Sara Soria
Sara Soria

Reputation: 13

How can I know the lengths of an ellipsoid without plotting them using eigen values

I have 3 parameters: A, B and C with 20000 data each of them. When I put them together in an 3D graph, they form a dot cloud with A in X axis, B in Y axis and C in Z axis. I want to fix this dots cloud in an 90% covariance error ellipsoid and determine the lengths, i.e. width, height and stretch, in > 1000 samples individually. Width will be in X axis, height in Y axis and stretch in Z axis). So, for each sample:

1) I calculate the covariation matrix with var()
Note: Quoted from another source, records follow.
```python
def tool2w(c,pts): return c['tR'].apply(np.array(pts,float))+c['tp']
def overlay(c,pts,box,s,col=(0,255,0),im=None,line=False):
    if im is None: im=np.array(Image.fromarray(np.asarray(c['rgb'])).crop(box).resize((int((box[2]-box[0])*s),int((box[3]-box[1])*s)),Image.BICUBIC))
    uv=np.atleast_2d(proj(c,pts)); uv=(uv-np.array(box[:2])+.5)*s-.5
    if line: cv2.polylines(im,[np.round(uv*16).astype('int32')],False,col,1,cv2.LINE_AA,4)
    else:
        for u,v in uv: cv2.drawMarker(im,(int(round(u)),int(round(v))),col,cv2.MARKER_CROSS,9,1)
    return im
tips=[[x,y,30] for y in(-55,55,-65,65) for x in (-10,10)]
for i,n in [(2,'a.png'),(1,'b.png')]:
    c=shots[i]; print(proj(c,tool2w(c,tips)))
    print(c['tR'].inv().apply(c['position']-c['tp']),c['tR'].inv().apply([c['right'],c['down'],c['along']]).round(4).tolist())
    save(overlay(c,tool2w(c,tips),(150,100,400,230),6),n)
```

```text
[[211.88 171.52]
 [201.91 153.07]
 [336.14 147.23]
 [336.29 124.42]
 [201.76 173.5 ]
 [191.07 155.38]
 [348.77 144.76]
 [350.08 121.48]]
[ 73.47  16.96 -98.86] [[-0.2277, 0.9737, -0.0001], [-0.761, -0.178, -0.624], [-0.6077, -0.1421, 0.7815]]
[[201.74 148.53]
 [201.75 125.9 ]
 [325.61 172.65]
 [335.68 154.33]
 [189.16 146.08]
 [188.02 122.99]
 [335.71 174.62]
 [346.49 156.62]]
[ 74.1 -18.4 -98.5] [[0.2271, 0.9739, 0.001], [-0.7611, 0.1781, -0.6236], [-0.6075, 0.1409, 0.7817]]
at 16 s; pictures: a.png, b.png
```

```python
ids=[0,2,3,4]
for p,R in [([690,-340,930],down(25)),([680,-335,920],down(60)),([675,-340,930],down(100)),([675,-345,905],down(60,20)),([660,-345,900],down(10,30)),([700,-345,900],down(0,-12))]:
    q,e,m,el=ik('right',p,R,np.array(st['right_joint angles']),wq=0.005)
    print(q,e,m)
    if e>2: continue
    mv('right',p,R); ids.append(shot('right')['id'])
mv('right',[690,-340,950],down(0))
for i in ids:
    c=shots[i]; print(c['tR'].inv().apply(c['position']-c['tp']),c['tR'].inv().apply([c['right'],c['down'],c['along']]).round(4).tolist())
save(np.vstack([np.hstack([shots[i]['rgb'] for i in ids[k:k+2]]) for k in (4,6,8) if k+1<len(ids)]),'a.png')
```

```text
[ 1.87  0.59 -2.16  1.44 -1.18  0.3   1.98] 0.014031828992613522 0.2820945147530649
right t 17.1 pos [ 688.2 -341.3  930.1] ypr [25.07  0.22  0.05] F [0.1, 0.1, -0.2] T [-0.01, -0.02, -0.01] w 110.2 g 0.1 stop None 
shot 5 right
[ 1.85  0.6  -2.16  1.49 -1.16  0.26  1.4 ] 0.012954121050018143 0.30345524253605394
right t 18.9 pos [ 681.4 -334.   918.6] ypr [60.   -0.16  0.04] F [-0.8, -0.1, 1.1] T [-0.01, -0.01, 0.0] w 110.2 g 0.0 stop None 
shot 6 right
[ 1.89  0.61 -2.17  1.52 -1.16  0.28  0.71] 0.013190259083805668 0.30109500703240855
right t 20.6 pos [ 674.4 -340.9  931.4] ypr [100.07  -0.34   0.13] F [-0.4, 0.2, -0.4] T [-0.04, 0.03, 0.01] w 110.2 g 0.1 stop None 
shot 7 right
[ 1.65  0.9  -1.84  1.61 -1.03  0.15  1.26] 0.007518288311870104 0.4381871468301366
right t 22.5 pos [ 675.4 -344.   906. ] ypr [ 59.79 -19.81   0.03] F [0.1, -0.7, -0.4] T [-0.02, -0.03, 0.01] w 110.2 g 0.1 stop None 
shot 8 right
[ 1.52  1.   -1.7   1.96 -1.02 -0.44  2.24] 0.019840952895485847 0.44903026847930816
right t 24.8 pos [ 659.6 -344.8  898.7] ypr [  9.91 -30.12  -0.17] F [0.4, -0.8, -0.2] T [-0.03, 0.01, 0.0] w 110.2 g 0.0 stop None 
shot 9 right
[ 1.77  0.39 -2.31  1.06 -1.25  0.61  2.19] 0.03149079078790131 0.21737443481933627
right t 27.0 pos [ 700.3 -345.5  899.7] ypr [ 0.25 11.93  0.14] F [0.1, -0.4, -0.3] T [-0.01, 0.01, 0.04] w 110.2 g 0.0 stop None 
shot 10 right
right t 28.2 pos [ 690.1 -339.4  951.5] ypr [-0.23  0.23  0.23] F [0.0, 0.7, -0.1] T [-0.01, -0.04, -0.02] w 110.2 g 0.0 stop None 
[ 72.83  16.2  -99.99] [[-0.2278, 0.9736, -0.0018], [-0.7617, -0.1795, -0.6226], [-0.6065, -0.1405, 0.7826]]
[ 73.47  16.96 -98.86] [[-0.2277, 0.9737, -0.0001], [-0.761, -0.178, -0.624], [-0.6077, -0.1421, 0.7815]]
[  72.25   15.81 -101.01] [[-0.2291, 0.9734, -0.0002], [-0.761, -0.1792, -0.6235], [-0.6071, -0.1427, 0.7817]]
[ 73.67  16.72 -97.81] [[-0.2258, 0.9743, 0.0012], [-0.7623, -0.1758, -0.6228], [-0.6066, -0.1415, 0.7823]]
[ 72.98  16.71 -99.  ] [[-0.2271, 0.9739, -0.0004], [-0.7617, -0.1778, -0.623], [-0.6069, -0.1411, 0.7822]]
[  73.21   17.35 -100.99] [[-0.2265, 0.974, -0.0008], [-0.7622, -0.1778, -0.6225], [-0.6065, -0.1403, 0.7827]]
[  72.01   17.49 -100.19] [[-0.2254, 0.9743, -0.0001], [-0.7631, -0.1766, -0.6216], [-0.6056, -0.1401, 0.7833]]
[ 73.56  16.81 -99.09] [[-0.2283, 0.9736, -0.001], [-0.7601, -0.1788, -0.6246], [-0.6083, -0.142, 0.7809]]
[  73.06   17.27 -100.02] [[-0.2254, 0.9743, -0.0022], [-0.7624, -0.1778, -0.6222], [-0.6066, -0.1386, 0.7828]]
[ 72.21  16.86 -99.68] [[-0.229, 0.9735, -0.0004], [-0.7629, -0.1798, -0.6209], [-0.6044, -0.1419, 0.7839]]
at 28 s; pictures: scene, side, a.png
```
covMat <- var(cbind(A,B,C)) 
covMat
           A          B          C
A 0.08269010 0.05330448 0.05329601
B 0.05330448 0.33033311 0.14017367
C 0.05329601 0.14017367 0.18732865

2) I calculate the eigenvalues with eigen()

evals<-eigen(covMat)$values
evals
[1] 0.43162433 0.10861830 0.06010923

#I obtain 3 eigenvalues ordered from largest-to-smallest

3) I determine the lengths of the 90% covariance error ellipsoid

ell.len <- 2*sqrt(6.251*evals)
ell.len
[1] 2.971533 1.666728 1.325708

The tricky thing: Since eigenvalues are always in a decreasing order, how can I know which number of the ell.len correspond to each length (width, height and stretch) since sometimes height can be larger than width and stretch, and other combinations. I want to know this because I would like to determine numerically when the ellipsoids are prolate (Height > Width > Stretch), oblate (Width > Height > Stretch) or spherical (Width = Height = Stretch) in each sample (n = 1000).

Upvotes: 0

Views: 116

Answers (1)

Edward
Edward

Reputation: 19339

You could bypass the eigen function and just use

evals <- .Internal(La_rs(covMat, TRUE))$values

since the covMat matrix is symmetric.